As Guillaume Ladoucette continued on his walk, his hands deep in his pockets and his moustache an alarming thirty degrees out of true, his mind was buffeted in one direction after another as he sought a solution to the catastrophe. He had very few savings left, and his mother was certainly in no position to bail him out. He would have to find new employment and fast. But what could he do? His skills lay in executing a magnificent short back and sides, fitting false sideburns and not breathing a word about the adulterous affairs that his customers claimed to be having. While they were all useful skills in their own right, they were hardly transferable.
Turning a corner, he headed past the Romanesque church which had been stripped of all traces of beauty during the Revolution.
‘Morning, Guillaume. Everything all right with you? Haven’t seen you in ages,’ called Marcel Coussy, the old farmer, who was shuffling up the road in his work slippers.
‘Fine, thanks,’ the barber lied.
‘Have you heard about the shower?’ he asked.
‘No,’ Guillaume Ladoucette replied and carried on his way.
As he passed the empty pharmacy the barber’s heart suddenly sprang. ‘That’s it!’ he said out loud, cupping his hands against his temples as he peered into the window at the shelves of exotic-looking bottles covered in a silent shroud of dust. ‘I’ll become a pharmacist!’
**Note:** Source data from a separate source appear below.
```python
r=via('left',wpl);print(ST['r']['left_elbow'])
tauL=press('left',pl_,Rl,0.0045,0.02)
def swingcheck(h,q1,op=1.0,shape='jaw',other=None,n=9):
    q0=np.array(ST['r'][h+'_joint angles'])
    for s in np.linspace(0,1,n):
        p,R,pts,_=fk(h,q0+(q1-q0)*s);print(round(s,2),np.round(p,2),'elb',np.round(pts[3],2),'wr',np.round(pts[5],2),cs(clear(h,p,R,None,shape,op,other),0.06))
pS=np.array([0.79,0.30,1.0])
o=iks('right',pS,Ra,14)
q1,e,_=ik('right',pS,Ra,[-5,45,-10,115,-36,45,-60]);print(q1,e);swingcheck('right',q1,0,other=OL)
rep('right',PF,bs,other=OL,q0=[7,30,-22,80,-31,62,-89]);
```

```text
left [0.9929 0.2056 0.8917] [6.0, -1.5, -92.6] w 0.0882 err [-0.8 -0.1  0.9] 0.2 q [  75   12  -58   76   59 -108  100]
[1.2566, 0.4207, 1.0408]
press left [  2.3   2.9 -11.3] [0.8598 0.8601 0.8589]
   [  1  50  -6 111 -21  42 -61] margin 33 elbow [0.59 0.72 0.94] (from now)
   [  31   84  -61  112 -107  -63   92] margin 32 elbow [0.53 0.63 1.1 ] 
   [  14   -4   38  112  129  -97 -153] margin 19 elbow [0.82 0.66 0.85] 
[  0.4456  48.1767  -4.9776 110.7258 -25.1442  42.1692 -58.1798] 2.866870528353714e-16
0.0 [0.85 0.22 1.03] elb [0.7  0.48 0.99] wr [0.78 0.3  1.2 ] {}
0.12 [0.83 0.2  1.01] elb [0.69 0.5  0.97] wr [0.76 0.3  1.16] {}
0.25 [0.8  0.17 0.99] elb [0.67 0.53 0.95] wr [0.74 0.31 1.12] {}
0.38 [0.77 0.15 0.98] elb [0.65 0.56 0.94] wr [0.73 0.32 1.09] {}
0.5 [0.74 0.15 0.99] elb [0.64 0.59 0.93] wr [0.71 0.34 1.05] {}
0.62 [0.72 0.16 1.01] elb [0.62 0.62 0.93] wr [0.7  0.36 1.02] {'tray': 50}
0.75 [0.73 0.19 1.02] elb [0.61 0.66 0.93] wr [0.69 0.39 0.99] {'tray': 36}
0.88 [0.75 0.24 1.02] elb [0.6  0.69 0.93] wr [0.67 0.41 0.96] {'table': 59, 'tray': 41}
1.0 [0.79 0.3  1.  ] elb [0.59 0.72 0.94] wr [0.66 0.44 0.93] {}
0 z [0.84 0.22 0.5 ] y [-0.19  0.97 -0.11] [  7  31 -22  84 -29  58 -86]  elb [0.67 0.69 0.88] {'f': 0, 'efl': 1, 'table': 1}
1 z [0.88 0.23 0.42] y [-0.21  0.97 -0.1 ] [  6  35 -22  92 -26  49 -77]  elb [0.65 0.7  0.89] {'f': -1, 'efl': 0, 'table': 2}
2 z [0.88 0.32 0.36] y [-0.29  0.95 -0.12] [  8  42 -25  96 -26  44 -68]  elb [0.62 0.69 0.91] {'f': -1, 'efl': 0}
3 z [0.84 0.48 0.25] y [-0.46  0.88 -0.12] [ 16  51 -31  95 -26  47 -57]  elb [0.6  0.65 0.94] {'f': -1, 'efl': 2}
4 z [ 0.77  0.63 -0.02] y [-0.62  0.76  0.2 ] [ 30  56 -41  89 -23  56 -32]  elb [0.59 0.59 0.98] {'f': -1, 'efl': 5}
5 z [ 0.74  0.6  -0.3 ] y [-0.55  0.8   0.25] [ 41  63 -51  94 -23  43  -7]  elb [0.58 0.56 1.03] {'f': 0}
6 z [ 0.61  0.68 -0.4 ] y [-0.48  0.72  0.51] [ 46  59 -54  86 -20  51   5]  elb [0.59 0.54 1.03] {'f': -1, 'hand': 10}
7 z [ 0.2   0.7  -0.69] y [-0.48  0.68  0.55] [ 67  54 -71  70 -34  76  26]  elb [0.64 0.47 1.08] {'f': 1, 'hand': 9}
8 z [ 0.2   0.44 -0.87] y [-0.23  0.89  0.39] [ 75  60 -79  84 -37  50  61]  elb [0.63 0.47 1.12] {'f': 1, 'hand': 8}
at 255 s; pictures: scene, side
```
The business had remained closed ever since the famous mini-tornado of 1999. Many assumed it had struck Amour-sur-Belle because of its curious weather pattern. But none of the meteorologists who poured into the village from all over France with their foul-smelling waterproofs and smudged spectacles could agree on the cause.
Certainly none of them had predicted it. Or if they had, they hadn’t let on. At first, the villagers assumed that the persistent breeze was just blowing a little stronger that morning. By the afternoon, Guillaume Ladoucette had telephoned his customers who wore hairpieces warning them not to venture outdoors. When evening fell, residents still in the streets, arms stretched out in front of them and unable to move forward, had to be lassoed inside by the nearest homeowner. The curved salmon-coloured roof tiles rattled up and down like pan lids and the wind screeched so loudly the villagers could no longer hear their neighbours’ arguments over what to do. Not expecting to live to see the morning, they descended into their cellars and brought out their best wines, jars of foie gras, wild boar terrines, bottled truffles, preserved duck legs, pickled walnuts, ceps in vinegar and dried venison sausages and confessed their sins between mouthfuls.
No one realized that Patrice Baudin was still out in the worst of it until it was too late. Nor was it clear why he hadn’t sought shelter sooner. Some suggested that with no woman in his life there was no one to urge him to put down his pestle and mortar when it started to look grim. What was certain was that he never made it further than the grocer’s. For, suddenly, the skinny vegetarian was swept clean off his feet into the air, never to be seen again.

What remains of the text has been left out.